Linkage disequilibrium and footprints of selection

Analysis of allelic diversity in the candidate genes emphasized existence of population structure in B. rapa and B. juncea. Gene exchange/admixing, observed in B. rapa, was expected in a cross-pollinated crop. We also identified LD blocks in B. rapa. However, these differed across subpopulations of the species. These spanned SHP1 and FUL in brown sarson, while Canadian rapa and Indian toria showed weak LD blocks involving SHP1 and NAC. In contrast, B. nigra showed weak LD blocks involving SHP2 or both SHP1&2. Indian and east European B. juncea formed large LD blocks for SHP1. In contrast, Australian and Chinese B. juncea revealed weak LD blocks for the gene.

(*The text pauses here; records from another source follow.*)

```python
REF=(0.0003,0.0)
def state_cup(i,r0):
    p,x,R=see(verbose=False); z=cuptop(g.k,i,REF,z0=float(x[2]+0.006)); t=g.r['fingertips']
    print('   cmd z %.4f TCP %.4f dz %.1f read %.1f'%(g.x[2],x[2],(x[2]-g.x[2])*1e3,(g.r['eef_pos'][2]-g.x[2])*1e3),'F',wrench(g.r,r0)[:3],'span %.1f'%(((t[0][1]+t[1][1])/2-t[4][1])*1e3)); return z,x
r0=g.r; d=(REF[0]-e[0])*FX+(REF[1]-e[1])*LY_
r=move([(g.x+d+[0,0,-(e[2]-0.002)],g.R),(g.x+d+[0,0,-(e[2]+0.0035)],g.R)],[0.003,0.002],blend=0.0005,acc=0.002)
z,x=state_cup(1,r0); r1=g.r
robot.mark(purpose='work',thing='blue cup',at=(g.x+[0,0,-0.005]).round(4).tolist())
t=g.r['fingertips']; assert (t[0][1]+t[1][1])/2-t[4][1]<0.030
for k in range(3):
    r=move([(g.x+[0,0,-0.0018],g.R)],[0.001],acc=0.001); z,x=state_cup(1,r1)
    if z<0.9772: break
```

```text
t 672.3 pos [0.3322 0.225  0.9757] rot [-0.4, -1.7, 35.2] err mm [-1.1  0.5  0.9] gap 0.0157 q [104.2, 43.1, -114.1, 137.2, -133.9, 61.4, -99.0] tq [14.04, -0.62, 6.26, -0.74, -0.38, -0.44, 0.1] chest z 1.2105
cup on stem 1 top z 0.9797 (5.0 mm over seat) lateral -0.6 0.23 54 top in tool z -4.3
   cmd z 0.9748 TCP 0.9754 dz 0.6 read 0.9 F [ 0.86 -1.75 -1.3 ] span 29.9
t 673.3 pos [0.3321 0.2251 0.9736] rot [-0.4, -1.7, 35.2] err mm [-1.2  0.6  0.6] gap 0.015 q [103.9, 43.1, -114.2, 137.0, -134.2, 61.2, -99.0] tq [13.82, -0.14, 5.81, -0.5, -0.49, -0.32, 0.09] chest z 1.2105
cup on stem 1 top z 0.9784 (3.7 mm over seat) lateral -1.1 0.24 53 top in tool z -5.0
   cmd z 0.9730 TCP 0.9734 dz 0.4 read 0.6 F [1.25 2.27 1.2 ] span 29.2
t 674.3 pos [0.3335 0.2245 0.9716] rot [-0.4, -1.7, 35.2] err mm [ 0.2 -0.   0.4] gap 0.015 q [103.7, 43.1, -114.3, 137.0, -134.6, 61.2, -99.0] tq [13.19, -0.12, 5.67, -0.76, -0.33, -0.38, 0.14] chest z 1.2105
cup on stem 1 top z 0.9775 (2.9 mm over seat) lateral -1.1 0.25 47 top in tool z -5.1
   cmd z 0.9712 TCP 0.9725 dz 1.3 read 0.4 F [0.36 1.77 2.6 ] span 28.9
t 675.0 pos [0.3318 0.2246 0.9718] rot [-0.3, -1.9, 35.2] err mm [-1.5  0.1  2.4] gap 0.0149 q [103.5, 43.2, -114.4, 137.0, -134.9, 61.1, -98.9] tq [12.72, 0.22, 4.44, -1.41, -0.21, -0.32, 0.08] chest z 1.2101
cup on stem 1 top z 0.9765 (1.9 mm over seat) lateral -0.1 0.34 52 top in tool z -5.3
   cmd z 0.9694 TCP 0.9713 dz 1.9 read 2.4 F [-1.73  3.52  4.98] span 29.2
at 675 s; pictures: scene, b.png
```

Australian and Chinese genotypes were more susceptible to pod shattering as compared to Indian and east European germplasm. It is likely that diverse sets of genes were selected in different selection events and ecogeographic groups. LD is also influenced by extent of genetic diversity present in a germplasm resource. High genetic variation is associated with a rapid LD decay; a direct consequence of the wide-ranging historical recombination’s. Random genetic drift in finite populations can also generate regions of high LD [56]. Intensive selection reduces natural variation and heterozygosity inherent in the species. SHP1, SHP2 (B. rapa, B. nigra and B. juncea), RPL (B. rapa) and NAC (B. juncea) carried footprints of selection. These genes were also predicted from our GWAS studies for their role in regulating rupture energy, pod length and seeds/pod.

Conclusions

SHP1 and NAC appears useful for developing breeder friendly KASP (Kompetitive Allele-Specific PCR) assays for marker aided improvement of pod traits in mustard. Mustard genotypes MCP 633, NR 3350 and SKM518 can be used as trait donors for pod length, seed number and resistance to pod shattering.